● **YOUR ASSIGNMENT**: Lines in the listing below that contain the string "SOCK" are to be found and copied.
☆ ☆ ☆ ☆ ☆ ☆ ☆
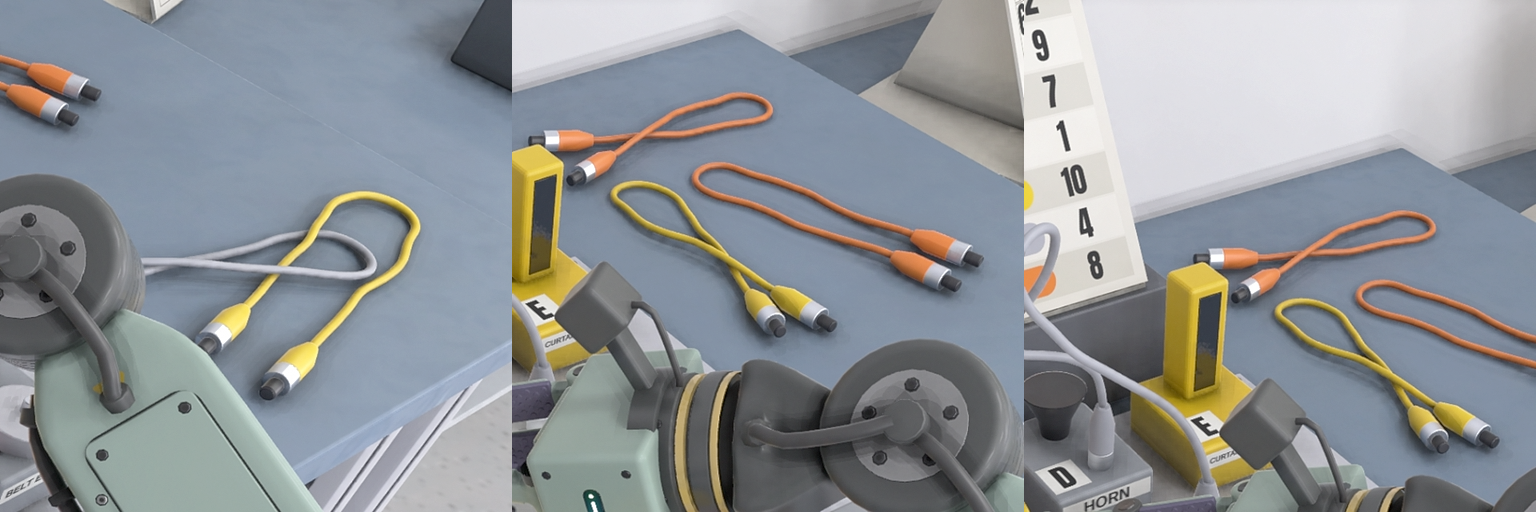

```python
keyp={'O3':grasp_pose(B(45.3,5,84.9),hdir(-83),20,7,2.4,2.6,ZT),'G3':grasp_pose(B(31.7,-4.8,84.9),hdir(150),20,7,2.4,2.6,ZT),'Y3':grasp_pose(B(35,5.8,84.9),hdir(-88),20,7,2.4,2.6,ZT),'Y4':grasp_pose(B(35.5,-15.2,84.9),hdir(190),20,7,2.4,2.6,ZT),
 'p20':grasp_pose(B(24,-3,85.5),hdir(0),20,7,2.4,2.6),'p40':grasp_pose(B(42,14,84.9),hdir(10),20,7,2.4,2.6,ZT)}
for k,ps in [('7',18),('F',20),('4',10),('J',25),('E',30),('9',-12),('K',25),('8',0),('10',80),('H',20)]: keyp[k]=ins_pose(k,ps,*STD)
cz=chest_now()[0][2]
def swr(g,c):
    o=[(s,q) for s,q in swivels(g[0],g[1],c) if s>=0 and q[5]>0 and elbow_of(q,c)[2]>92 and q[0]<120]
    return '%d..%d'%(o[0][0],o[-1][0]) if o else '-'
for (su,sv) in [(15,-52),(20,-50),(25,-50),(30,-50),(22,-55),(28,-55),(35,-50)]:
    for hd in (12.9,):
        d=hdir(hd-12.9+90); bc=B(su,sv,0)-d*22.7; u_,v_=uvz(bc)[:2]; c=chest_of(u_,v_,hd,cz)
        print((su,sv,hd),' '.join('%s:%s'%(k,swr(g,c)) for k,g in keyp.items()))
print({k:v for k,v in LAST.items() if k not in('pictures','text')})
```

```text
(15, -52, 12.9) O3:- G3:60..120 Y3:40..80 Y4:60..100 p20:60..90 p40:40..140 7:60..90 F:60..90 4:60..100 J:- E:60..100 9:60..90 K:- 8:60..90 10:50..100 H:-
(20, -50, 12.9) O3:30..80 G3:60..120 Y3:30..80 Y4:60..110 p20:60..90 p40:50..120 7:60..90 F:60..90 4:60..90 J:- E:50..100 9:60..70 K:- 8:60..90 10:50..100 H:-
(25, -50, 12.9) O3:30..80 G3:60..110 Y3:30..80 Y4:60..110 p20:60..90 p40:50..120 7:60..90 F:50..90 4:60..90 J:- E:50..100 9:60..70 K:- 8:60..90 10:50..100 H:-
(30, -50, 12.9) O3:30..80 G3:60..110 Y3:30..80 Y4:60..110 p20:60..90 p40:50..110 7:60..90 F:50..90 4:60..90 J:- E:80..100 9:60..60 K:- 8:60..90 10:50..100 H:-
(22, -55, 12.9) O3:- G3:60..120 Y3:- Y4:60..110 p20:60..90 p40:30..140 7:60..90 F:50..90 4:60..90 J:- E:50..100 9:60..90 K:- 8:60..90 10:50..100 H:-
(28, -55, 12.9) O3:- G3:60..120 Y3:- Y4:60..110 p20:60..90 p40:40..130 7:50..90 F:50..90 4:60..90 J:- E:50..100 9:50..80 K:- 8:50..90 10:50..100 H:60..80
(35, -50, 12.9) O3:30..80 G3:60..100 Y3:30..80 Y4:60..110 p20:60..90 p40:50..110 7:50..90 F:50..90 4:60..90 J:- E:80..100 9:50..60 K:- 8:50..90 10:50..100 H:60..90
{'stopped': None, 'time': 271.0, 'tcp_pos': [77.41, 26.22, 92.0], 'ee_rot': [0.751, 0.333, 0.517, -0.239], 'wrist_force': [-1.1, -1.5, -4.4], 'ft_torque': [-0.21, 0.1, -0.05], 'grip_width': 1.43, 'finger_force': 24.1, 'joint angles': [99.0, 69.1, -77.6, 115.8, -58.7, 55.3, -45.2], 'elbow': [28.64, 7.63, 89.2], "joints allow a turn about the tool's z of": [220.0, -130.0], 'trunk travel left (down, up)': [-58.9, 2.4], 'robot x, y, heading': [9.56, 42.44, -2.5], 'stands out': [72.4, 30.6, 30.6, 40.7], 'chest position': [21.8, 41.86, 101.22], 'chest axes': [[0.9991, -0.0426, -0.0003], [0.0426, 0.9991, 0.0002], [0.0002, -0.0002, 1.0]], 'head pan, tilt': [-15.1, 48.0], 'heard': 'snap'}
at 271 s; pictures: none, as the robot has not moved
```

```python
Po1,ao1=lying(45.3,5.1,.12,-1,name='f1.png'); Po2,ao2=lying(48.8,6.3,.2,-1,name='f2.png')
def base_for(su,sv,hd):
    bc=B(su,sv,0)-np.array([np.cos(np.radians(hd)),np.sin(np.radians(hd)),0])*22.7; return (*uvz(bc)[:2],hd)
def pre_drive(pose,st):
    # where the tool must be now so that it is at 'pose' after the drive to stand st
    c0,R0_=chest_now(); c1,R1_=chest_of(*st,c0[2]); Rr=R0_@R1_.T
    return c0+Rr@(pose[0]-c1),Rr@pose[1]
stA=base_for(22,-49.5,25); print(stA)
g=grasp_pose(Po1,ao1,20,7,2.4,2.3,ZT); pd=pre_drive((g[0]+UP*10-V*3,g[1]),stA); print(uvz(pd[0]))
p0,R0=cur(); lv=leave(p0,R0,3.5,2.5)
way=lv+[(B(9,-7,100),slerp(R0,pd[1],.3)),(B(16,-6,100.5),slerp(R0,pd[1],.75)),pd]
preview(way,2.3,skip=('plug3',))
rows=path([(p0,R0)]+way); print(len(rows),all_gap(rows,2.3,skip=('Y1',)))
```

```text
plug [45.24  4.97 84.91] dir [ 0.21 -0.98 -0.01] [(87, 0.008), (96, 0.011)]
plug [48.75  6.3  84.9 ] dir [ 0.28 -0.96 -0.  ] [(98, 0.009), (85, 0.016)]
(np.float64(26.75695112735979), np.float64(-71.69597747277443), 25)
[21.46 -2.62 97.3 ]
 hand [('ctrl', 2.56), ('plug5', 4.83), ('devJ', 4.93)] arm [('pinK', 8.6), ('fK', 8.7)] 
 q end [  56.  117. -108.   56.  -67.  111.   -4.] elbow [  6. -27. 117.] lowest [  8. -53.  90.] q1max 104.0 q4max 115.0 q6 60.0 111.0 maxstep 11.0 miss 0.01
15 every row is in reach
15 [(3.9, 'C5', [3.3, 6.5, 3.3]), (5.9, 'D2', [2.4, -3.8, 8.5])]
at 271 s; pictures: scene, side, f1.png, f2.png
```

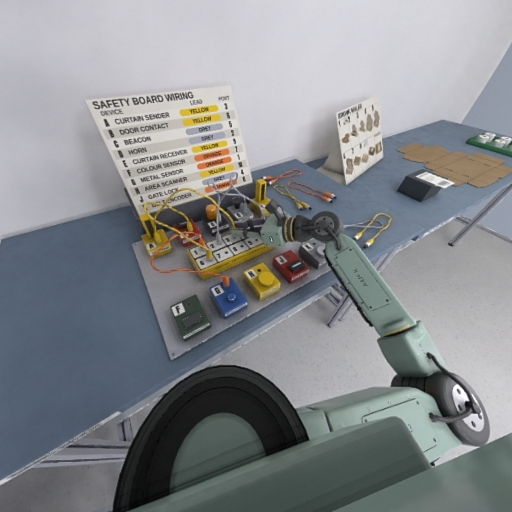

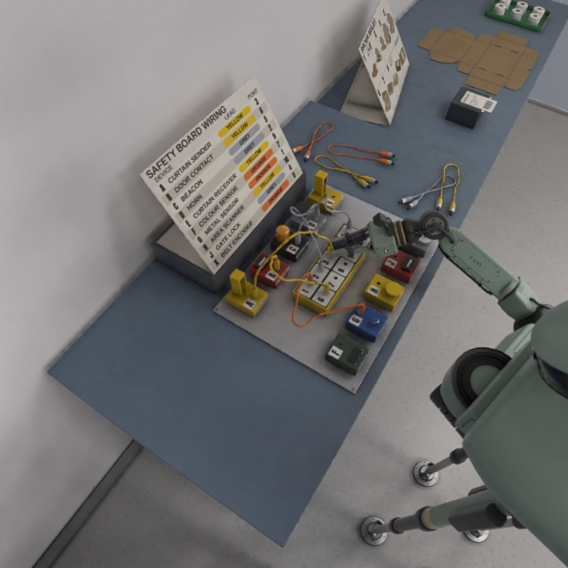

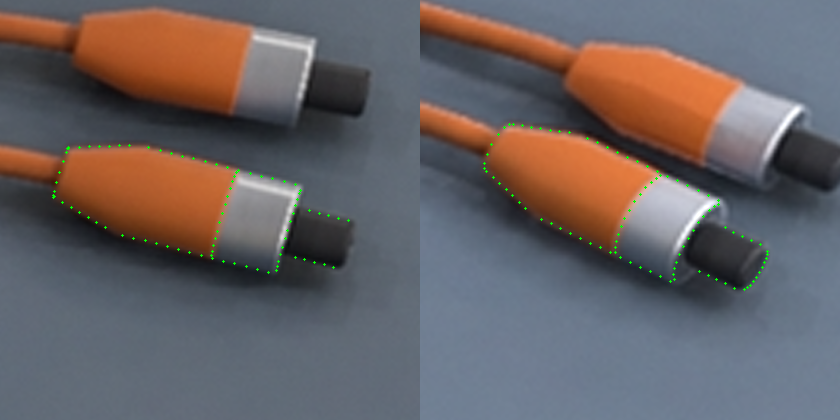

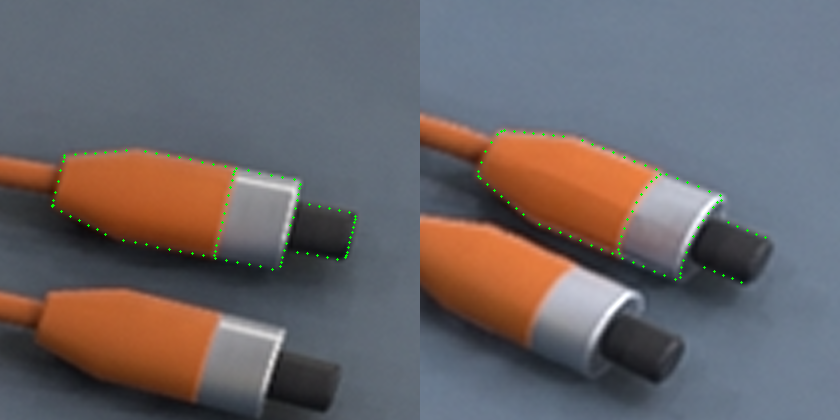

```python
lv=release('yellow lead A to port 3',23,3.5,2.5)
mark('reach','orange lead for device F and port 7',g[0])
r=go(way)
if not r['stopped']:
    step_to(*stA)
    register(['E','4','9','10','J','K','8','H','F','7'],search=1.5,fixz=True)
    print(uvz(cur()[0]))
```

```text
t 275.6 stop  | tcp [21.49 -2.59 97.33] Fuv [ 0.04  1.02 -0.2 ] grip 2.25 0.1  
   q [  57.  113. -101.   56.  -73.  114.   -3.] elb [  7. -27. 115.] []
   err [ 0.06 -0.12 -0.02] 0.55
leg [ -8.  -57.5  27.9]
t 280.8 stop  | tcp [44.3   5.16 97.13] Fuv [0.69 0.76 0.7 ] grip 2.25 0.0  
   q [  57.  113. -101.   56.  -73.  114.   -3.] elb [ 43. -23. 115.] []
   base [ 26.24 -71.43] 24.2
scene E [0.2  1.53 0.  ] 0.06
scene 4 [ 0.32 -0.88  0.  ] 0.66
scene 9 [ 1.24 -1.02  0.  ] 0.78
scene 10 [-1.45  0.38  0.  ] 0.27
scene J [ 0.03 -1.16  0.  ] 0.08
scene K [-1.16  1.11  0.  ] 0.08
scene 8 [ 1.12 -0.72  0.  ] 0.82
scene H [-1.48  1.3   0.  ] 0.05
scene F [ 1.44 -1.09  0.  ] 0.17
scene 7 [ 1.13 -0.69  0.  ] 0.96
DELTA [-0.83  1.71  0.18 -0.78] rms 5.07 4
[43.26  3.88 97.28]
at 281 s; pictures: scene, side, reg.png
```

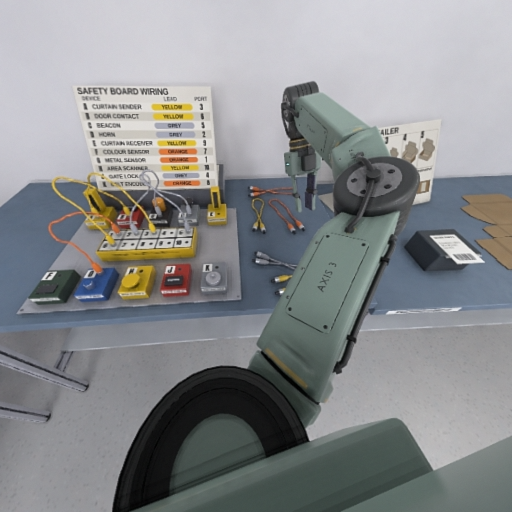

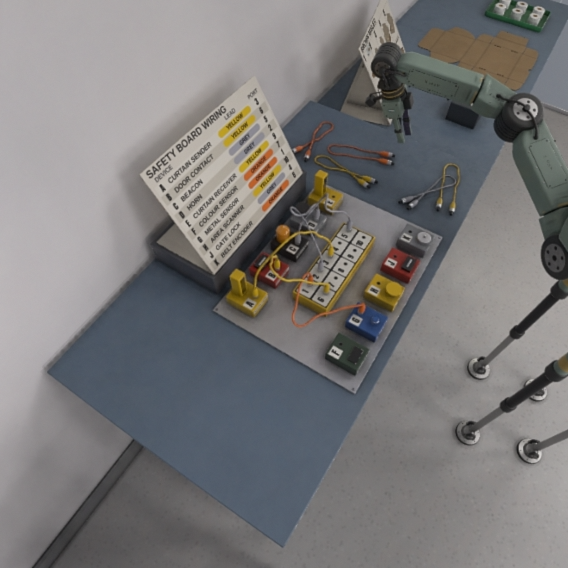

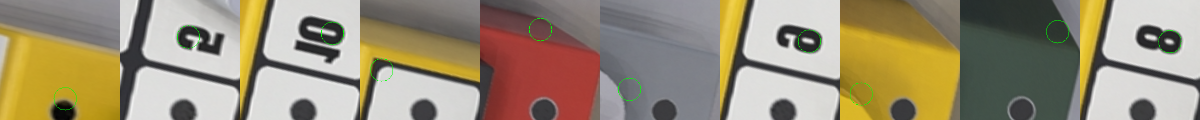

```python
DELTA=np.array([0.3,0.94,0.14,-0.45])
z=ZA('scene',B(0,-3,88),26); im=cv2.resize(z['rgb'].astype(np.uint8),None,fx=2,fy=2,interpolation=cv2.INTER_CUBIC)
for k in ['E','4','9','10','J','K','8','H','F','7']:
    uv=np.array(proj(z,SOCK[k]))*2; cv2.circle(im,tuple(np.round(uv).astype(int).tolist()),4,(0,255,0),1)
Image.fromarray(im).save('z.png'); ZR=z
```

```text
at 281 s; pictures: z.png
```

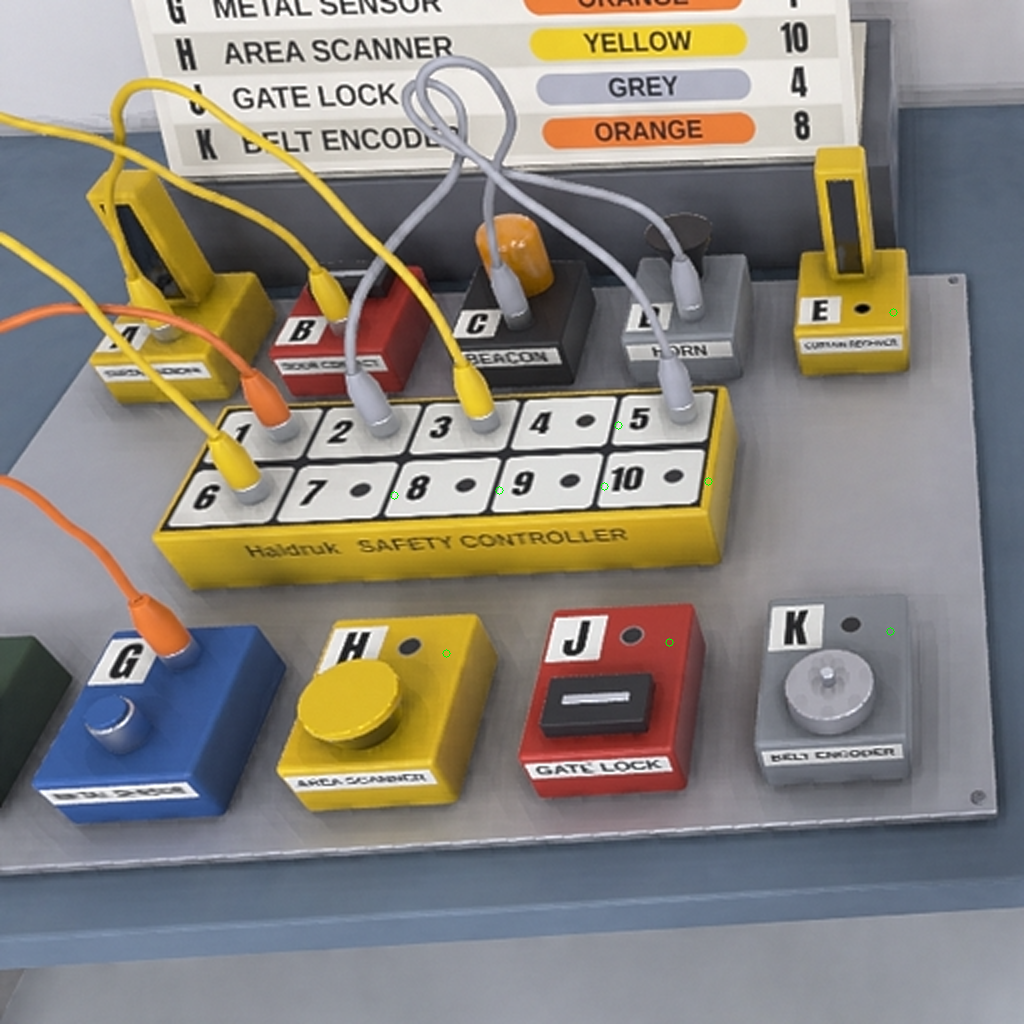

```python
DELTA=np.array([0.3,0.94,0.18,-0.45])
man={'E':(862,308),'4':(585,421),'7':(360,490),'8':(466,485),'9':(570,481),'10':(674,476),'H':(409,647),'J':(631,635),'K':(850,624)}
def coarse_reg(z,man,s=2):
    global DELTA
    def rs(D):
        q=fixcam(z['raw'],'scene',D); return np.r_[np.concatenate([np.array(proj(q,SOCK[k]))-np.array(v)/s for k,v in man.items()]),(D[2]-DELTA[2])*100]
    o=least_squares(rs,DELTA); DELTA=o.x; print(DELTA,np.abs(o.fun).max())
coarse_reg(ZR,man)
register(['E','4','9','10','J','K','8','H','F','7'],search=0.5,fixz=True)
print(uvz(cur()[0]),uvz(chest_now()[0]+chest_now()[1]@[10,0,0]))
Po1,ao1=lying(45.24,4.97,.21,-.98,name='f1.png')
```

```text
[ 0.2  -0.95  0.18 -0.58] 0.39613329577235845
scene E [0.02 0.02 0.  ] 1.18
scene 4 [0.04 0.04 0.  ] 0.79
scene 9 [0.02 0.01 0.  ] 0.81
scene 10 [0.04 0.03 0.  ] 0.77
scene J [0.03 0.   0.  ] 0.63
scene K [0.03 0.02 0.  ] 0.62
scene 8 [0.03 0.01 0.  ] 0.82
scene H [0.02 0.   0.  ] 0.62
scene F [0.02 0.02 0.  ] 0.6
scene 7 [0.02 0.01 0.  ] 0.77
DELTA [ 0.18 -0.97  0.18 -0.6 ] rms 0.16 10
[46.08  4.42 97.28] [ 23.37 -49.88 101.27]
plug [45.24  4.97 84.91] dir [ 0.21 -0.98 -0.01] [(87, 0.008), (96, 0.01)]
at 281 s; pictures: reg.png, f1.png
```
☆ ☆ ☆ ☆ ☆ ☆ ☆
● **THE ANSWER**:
    uv=np.array(proj(z,SOCK[k]))*2; cv2.circle(im,tuple(np.round(uv).astype(int).tolist()),4,(0,255,0),1)
        q=fixcam(z['raw'],'scene',D); return np.r_[np.concatenate([np.array(proj(q,SOCK[k]))-np.array(v)/s for k,v in man.items()]),(D[2]-DELTA[2])*100]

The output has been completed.